Dead Dolphin ashore May 2016

Dead Dolphin ashore May 2016

Wednesday, 15 May 2013

Stoney ground.

If you was to position yourself on the high water tide line on Margate main sands in line with Godden's gap on Margate seafront. Then take 200 paces towards the sea you would be standing directly over some  very interesting layers of local sea side history. However between  you and this layer of history there is layers of golden sand. Pictured on the left is what the ground would look like if that sand was to suddenly wash away like it has done occasionally over the past three years. This photograph taken during the winter of 2012  is a perfect example of the clay bed that lays under the sand and when the sand washes down to clay.
As in the photograph the surface is littered with everything solid from the upper layers including as much historical evidence you can pick up. Most of the finds do tend to be from the golden age of Victorian and Edwardian sea side tourism that spanned from the late 1880's up until the outbreak of the First World War.

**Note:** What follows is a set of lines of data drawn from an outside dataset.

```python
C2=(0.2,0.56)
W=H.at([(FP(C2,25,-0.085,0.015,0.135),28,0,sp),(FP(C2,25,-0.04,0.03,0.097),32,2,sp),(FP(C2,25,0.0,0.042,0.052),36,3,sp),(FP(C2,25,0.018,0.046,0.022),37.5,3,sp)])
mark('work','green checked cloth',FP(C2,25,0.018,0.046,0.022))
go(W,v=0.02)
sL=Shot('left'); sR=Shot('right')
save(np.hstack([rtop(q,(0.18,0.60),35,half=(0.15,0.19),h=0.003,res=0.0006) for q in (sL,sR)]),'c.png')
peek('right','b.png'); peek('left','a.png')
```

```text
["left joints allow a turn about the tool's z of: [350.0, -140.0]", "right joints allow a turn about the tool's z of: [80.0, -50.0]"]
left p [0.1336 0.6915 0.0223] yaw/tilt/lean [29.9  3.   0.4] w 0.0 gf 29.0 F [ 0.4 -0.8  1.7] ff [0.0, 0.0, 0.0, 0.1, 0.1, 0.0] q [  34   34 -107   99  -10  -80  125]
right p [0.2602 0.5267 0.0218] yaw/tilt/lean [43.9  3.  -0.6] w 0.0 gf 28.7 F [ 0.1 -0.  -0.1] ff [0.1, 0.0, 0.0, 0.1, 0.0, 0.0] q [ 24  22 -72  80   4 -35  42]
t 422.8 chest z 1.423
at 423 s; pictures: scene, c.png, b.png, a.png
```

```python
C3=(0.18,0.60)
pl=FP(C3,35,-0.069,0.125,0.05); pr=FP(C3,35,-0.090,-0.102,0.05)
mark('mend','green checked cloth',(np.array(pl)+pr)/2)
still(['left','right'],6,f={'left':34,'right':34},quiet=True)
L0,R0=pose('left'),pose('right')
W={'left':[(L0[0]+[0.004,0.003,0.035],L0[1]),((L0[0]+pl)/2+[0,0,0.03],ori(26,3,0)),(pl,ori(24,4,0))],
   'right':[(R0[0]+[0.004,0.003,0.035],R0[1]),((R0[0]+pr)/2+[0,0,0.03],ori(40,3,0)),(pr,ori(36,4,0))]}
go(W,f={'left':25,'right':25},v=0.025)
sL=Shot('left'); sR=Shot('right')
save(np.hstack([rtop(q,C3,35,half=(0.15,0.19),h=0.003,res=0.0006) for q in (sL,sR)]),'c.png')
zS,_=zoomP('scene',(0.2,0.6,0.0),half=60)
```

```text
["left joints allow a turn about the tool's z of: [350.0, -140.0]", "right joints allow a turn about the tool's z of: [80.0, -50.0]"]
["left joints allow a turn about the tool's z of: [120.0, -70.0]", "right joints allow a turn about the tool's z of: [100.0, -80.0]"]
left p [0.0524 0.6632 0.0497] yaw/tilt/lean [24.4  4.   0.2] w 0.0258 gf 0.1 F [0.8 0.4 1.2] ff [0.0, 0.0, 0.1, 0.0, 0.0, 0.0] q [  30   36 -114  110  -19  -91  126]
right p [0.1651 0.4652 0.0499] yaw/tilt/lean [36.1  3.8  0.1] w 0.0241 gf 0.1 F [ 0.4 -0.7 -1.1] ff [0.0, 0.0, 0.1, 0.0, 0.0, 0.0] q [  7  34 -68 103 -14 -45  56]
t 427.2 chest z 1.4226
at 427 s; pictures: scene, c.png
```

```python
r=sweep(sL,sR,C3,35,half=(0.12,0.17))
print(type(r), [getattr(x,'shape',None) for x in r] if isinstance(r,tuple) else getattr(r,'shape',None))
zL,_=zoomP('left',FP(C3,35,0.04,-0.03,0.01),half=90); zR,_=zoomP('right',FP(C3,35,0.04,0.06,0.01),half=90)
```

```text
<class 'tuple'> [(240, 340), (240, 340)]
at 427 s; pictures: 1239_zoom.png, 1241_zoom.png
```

Typical finds would be broken clay pipe stems and bowls, remains of earthenware ginger beer bottles or even a complete one.Then there are shards from broken plates of which many are patterned or carry logo's from catering outlets and steamer companies.The glass that can be found from small pieces to almost complete bottles is also interesting as samples of every type of design of bottle from that era can be found, many local and a great deal from London. In each case every item is in some stage of breaking down in the environment that will turn the item into a small beach pebble.
On the 26th May I will be having a mini exhibition of finds and photographs taken during the Margate sea defence works at the Monkton nature reserve open day. This will also include many of the small items that will be hands on that I have featured over the past year.